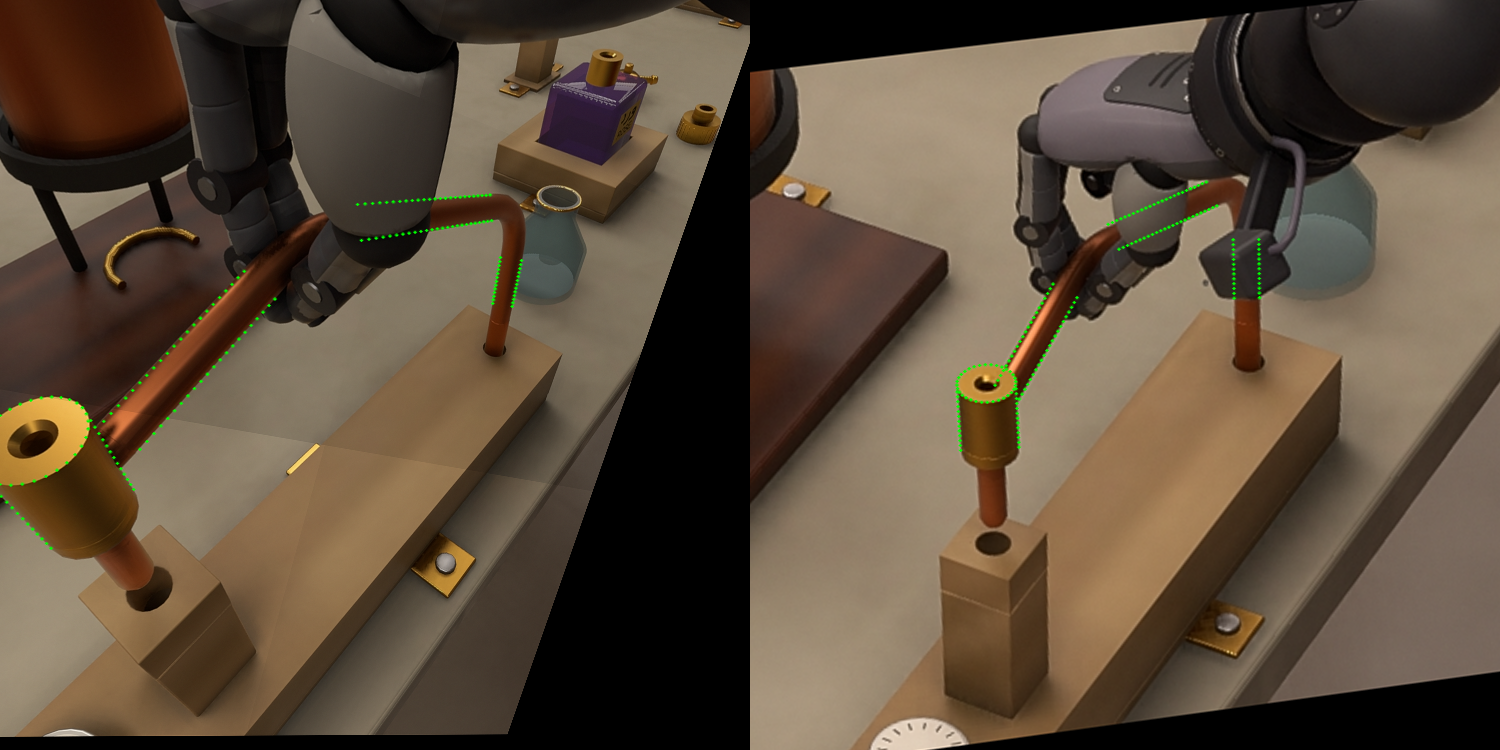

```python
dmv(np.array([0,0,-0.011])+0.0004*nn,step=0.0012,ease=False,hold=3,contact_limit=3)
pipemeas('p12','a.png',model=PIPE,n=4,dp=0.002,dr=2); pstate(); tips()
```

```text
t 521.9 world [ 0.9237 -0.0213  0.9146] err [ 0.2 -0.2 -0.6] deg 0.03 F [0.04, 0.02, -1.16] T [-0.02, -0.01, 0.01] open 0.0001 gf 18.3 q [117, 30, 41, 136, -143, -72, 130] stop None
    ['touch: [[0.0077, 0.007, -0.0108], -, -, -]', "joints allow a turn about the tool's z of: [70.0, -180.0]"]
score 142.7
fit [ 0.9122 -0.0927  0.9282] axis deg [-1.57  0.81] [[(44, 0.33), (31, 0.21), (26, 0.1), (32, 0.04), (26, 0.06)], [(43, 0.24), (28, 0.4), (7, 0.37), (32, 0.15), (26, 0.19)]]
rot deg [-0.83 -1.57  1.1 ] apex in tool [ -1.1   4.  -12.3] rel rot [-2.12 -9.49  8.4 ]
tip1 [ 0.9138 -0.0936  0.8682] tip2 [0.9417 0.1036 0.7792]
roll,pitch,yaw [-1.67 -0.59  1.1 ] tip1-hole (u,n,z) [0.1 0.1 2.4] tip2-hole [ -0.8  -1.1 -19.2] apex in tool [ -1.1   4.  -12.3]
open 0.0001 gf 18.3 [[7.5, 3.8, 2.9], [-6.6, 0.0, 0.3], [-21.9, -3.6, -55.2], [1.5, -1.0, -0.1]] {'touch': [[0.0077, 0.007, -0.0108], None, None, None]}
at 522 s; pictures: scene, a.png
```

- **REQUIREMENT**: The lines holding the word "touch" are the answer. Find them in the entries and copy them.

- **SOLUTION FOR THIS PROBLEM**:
    ['touch: [[0.0077, 0.007, -0.0108], -, -, -]', "joints allow a turn about the tool's z of: [70.0, -180.0]"]
open 0.0001 gf 18.3 [[7.5, 3.8, 2.9], [-6.6, 0.0, 0.3], [-21.9, -3.6, -55.2], [1.5, -1.0, -0.1]] {'touch': [[0.0077, 0.007, -0.0108], None, None, None]}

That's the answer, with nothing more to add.